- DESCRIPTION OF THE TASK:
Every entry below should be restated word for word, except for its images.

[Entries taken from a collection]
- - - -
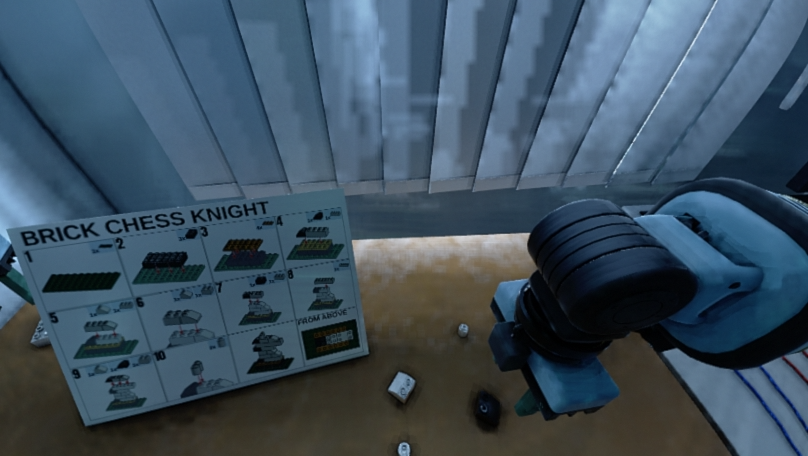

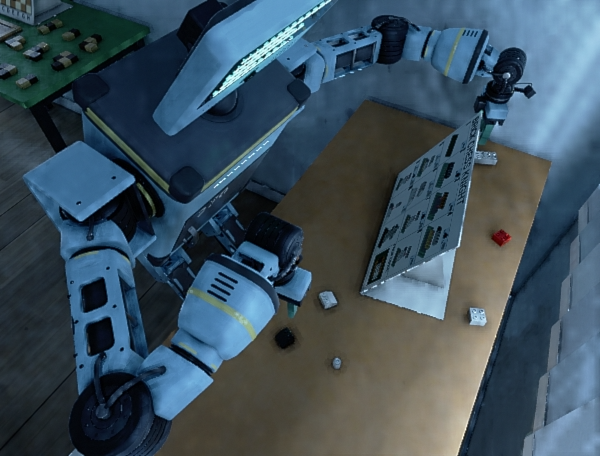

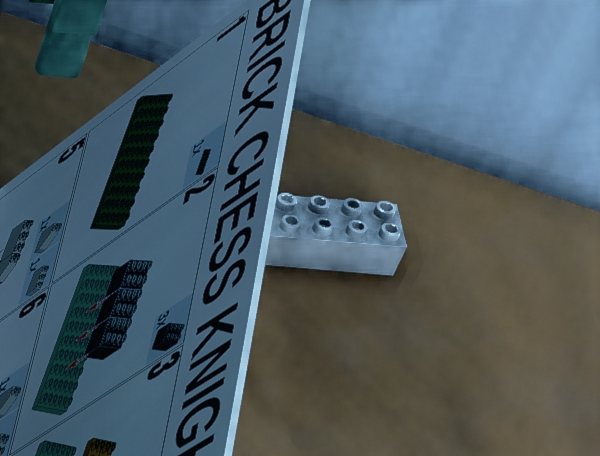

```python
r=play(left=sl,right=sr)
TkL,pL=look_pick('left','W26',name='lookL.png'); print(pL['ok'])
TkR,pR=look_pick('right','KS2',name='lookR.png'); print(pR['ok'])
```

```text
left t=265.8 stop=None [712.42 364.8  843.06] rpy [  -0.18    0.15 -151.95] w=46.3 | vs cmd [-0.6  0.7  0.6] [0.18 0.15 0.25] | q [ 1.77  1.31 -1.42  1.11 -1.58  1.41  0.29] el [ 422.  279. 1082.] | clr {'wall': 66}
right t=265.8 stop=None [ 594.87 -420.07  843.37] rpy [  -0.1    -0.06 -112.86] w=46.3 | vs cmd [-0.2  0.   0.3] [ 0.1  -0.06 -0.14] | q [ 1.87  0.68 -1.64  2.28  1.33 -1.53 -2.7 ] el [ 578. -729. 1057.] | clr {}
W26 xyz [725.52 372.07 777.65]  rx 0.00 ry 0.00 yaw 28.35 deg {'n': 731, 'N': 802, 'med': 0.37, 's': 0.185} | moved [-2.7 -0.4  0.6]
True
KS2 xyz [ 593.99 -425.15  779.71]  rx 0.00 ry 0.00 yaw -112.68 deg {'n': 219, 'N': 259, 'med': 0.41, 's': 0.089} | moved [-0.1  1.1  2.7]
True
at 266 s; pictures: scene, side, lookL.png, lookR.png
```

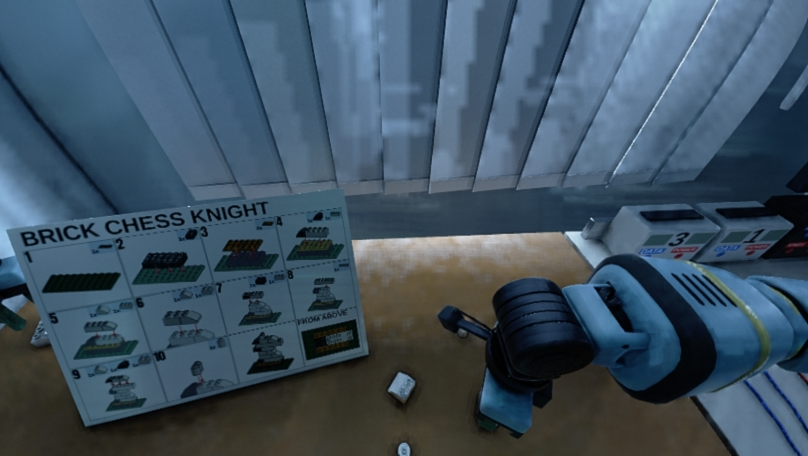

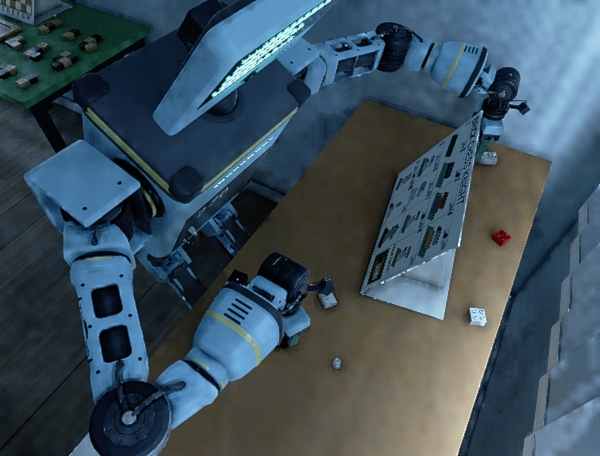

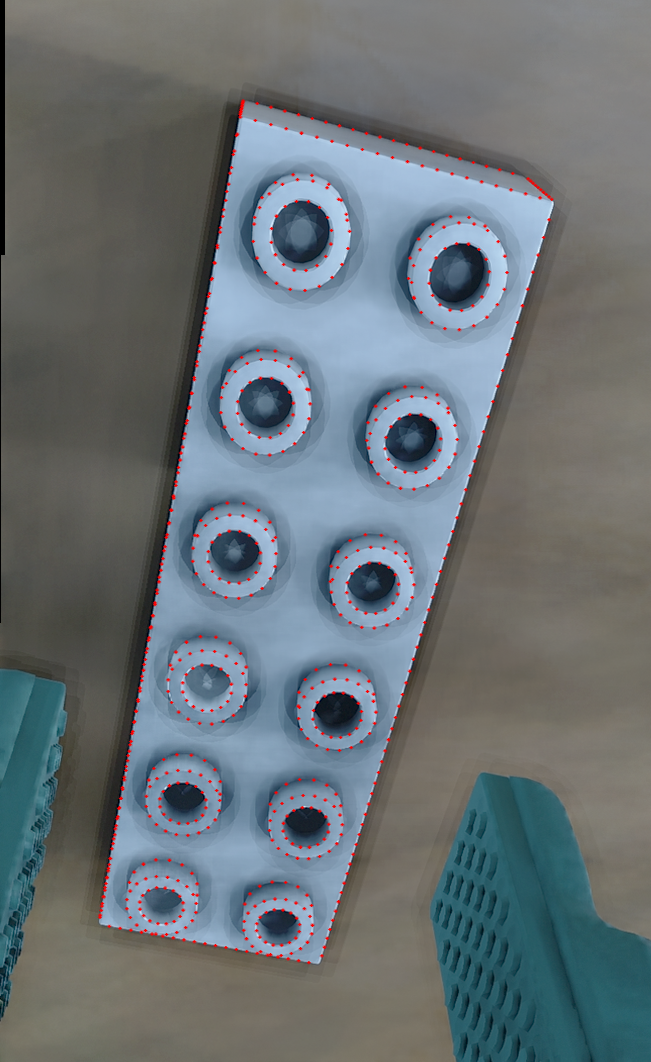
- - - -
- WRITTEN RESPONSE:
```python
r=play(left=sl,right=sr)
TkL,pL=look_pick('left','W26',name='lookL.png'); print(pL['ok'])
TkR,pR=look_pick('right','KS2',name='lookR.png'); print(pR['ok'])
```

```text
left t=265.8 stop=None [712.42 364.8  843.06] rpy [  -0.18    0.15 -151.95] w=46.3 | vs cmd [-0.6  0.7  0.6] [0.18 0.15 0.25] | q [ 1.77  1.31 -1.42  1.11 -1.58  1.41  0.29] el [ 422.  279. 1082.] | clr {'wall': 66}
right t=265.8 stop=None [ 594.87 -420.07  843.37] rpy [  -0.1    -0.06 -112.86] w=46.3 | vs cmd [-0.2  0.   0.3] [ 0.1  -0.06 -0.14] | q [ 1.87  0.68 -1.64  2.28  1.33 -1.53 -2.7 ] el [ 578. -729. 1057.] | clr {}
W26 xyz [725.52 372.07 777.65]  rx 0.00 ry 0.00 yaw 28.35 deg {'n': 731, 'N': 802, 'med': 0.37, 's': 0.185} | moved [-2.7 -0.4  0.6]
True
KS2 xyz [ 593.99 -425.15  779.71]  rx 0.00 ry 0.00 yaw -112.68 deg {'n': 219, 'N': 259, 'med': 0.41, 's': 0.089} | moved [-0.1  1.1  2.7]
True
at 266 s; pictures: scene, side, lookL.png, lookR.png
```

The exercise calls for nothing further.